The man accused of the second-degree murder of Vincent Belanger-Dompierre in April 2018 told police he believed he was going to be killed over some missing cocaine, court heard this week as Vincent Ward's trial continued.
In a video of a police interview that began around 7 a.m. on April 26, 2018 — just a few hours after Belanger-Dompierre was shot and killed in Labrador City — an emotional Ward struggles to explain what happened leading up to Belanger-Dompierre's death.
In the video, played for the jury in Supreme Court this week, RCMP Supt. Tom Warren, an inspector at the time, asked Ward why he was there.
"Bad decisions," replied Ward.
Warren, testifying this week, said it was clear Ward — who was picked up by police early that morning outside the Pine Avenue house where Belanger-Dompierre was shot — was under the influence of some drug. Warren said the interview had to be stopped twice as Ward was incoherent and hard to understand.
In the video, Ward breaks down quickly and says he was being extorted, following a spiral of hard drugs and drinking after his father's death.

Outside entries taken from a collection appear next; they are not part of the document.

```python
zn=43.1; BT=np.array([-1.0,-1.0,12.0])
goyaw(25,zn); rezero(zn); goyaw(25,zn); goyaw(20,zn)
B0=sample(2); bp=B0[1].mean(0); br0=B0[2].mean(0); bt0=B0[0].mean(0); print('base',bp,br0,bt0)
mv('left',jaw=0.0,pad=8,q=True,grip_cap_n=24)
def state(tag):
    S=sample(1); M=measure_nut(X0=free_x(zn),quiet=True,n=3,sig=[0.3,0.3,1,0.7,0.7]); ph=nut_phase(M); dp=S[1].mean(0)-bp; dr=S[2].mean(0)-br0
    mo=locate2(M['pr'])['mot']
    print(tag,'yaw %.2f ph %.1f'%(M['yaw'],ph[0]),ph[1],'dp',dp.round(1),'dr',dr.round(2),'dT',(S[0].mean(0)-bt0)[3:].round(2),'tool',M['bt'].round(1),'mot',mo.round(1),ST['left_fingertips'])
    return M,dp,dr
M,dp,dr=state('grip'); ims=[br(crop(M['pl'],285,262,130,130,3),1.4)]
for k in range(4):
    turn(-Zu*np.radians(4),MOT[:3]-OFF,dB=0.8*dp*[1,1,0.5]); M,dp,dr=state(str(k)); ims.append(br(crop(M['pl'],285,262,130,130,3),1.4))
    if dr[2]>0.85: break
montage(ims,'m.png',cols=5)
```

He tells police that Belanger-Dompierre was a biker who wanted to start his own biker chapter and had shut down other drug dealers. Belanger-Dompierre seemed like a good person when they met earlier in 2018, said Ward, but in the week leading up the shooting he told Ward that a kilogram of cocaine had gone missing. Ward told the officers Belanger-Dompierre had set him up to take the fall with the bikers who had supplied the cocaine.
For four days, Ward said, he and others in the Pine Avenue house on Pine Avenue took turns standing guard. The night before the shooting, Ward told police, he had a beer or two, some cocaine and about 20 speed pills.
Around 9:30 p.m. on April 25, 2018, he drove to his home to get a couple of guns to protect himself from the people he was told were coming for him. Ward said he grabbed his .22-calibre rifle — which he told police was unloaded — and his .270-calibre rifle.
"I was still pretty scared of the fact that them bikers were coming for me," Ward said in the interview.
If he had run, Ward told police, he believed the people coming after him would kill his children.
After returning to the Pine Avenue house, Ward said he showed Belanger-Dompierre how to use his rifle and handed Belanger-Dompierre his .22. Ward said he told Belanger-Dompierre he couldn't kill someone and Belanger-Dompierre started laughing at him.
"I didn't want to kill no one. Didn't want to hurt no one," Ward said he told Belanger-Dompierre.
Belanger-Dompierre said, "f--k you," according to Ward, and reached for the gun, which is when Ward shot him.
During the police interview, Ward said he "lost it completely" after the shooting. He told police he ran downstairs to the house's drug stash, and opened a bag of speed.
"Went down, tore it open, ate like four or five speed pills," Ward told police. "I don't know how long I was eating those, sniffing that."
At that point, Warren testified, the interview was stopped, as Ward was becoming increasingly incoherent,. After Ward napped on the interview room couch, the interview continued.
Ward then went over the shooting again, adding some details and changing others. He said he gave Belanger-Dompierre the .22 rifle, turned his back to get the other gun, and then turned around to see Belanger-Dompierre pointing the rifle at him, smiling.
Ward told officers Belanger-Dompierre said, "You're the one that's gonna die," which is when Ward shot him. When Ward finished recounting his version of events, the officer reminded Ward that he'd said earlier the .22 he'd handed Belanger-Dompierre was unloaded. Ward confirmed it was.
Ward told police he was livid about what happened.
"I just shot a man that was supposed to be my best friend," Ward said in the 2018 interview.
Not knowing what to do, Ward said, he tried calling people on the phones in the house. He said he reached someone who recognized the number as belonging to Belanger-Dompierre and asked about him. Ward told officers he told the person, "He's dead. I shot him."
When asked about Ward's statement, Warren said there was no evidence of people involved in criminal organizations in Labrador West. When pressed by defence counsel, Warren said police don't know where the drugs came from or whether organized crime was involved.
During cross-examination, defence lawyer Mark Gruchy noted that Ward became increasingly incoherent during the interview, despite being in police custody. Warren agreed, saying the two breaks were because Ward couldn't be understood.
Cab driver testifies he thought call was prank
On Tuesday, the court heard testimony from Jeremy Dyson, who was driving a cab in Happy Valley-Goose Bay at the time. He said he got a call early in the morning of April 26 from a man who identified himself as Vincent Ward.
Dyson said Ward, whom he didn't know personally, said he was at cabin where something had gone wrong, and mentioned a body on the floor and hitting a trigger by mistake.
Dyson testified Ward asked him to find phone numbers for some other people but Dyson said he thought it was a prank call from someone who was intoxicated.
"I thought he was messed up and trying to freak me out or something," Dyson said.
After getting confusing calls and texts for more than an hour, Dyson testified, he blocked the number. He said he realized it wasn't a prank when the RCMP called him in for questioning.
The trial is scheduled to last at least another week.